El ICANH manifiesta su defensa al reconocimiento de la Línea Negra en la Sierra Nevada de Santa Marta
Bogotá, D.C., 21 de febrero de 2026. La Sección Primera de la Sala de lo Contencioso Administrativo del Consejo de Estado declaró el 12 de febrero del año en curso la nulidad del Decreto 1500 del 6 de agosto de 2018, mediante el cual se reglamentaba la protección de los 348 sitios sagrados de los pueblos de la Sierra Nevada de Santa Marta (Kogui, Wiwa, Arhuacos y Kankuamos).
La decisión se tomó después de una demanda presentada por un ciudadano, frente a la cual el ente judicial concluyó que el decreto cayó en “falsa motivación porque al momento de la expedición no se contaba con la cartografía oficial de La Línea Negra” y fue “irregular por no agotar el trámite de la consulta previa respecto de las comunidades indígenas y afrocolombianas ubicadas al interior del polígono de la Línea Negra, y no acatar la técnica normativa prevista para la expedición de los actos administrativos”.
Resulta fundamental aclarar que, en la cosmovisión de los pueblos indígenas de la Sierra Nevada de Santa Marta, la Línea Negra no es “línea” ni es “negra”: entre los Kogui, por ejemplo, se denomina jaba se shizha, es decir, un ser vivo, una Madre. Este concepto delimita todo el territorio entregado por la Madre a los cuatro pueblos para el cuidado de todo lo que existe en la Tierra y en el universo, cuyo origen se encuentra en la Sierra Nevada de Santa Marta. Por esta razón, el territorio es percibido como el eje o el corazón del mundo.
Para garantizar el cuidado de la Tierra y del universo, la Madre estableció un ordenamiento territorial propio en la Sierra Nevada, fundado en una red de conexiones entre los denominados sitios sagrados que recubren todo el macizo, desde las partes bajas hasta los picos nevados, y que dan forma a la Línea Negra. Todos estos sitios son los Padres y las Madres de todo lo existente, a quienes se les retribuye mediante la práctica del pagamento para mantener el equilibrio del mundo.
Esta manera de concebir la vida para los pueblos de la Sierra Nevada de Santa Marta, hace que la Línea Negra no pueda ser comprendida dentro de un decreto o de un polígono, pues su existencia trasciende los conceptos jurídicos y las delimitaciones catastrales.

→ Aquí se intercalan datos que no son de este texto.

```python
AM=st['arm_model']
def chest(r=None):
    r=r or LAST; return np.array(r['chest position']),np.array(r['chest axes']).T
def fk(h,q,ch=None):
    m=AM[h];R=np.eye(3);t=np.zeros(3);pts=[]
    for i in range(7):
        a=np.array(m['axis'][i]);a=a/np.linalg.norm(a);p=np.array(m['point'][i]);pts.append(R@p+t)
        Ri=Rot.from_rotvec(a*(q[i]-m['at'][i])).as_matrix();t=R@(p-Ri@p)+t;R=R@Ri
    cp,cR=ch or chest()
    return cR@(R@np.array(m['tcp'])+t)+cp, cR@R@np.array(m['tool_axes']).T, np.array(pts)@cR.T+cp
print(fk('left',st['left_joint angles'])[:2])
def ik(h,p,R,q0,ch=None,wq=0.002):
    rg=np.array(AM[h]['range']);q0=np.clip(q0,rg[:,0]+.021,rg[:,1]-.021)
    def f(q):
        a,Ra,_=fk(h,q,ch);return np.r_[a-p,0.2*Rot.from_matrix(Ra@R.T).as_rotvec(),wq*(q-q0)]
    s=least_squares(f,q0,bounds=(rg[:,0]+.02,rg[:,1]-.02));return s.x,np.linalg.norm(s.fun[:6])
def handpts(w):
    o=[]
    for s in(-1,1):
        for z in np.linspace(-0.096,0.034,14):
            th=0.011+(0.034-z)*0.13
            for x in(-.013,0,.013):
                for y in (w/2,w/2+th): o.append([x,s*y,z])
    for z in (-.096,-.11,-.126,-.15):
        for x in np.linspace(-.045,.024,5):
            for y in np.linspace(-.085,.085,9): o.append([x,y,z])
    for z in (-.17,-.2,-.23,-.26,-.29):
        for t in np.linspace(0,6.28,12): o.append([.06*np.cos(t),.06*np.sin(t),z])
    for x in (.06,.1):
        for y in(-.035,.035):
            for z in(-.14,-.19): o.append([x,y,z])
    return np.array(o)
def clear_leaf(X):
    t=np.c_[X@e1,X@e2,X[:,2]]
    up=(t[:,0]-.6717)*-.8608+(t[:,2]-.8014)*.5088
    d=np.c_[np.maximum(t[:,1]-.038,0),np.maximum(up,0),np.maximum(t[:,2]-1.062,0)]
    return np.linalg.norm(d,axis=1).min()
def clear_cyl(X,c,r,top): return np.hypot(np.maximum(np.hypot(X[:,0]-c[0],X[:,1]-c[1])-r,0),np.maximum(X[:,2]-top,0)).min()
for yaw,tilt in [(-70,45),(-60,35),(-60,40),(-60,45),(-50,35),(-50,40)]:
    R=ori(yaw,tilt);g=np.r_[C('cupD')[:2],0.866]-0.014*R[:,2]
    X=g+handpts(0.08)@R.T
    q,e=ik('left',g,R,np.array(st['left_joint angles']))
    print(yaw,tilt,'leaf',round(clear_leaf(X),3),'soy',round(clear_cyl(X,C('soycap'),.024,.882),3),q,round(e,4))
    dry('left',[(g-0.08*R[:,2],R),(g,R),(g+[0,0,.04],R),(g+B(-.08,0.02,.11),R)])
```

El Decreto 1500 de 2018 reconocía el ordenamiento territorial y espiritual de los pueblos de la Sierra Nevada de Santa Marta y establecía medidas para su cuidado, cuyos antecedentes se remontan a 1973, cuando el Estado colombiano emitió la Resolución 02, desde el Ministerio de Gobierno, para demarcar un área de protección denominada Línea Negra o Zona Teológica. Ambos términos se referían a un límite simbólico que articula numerosos puntos rituales sagrados, desde la plaza de Valledupar (Cesar) hasta Riohacha (La Guajira), y de allí bordeando el Magdalena, el Parque Tayrona y Santa Marta, cerrando así el círculo en el punto de origen.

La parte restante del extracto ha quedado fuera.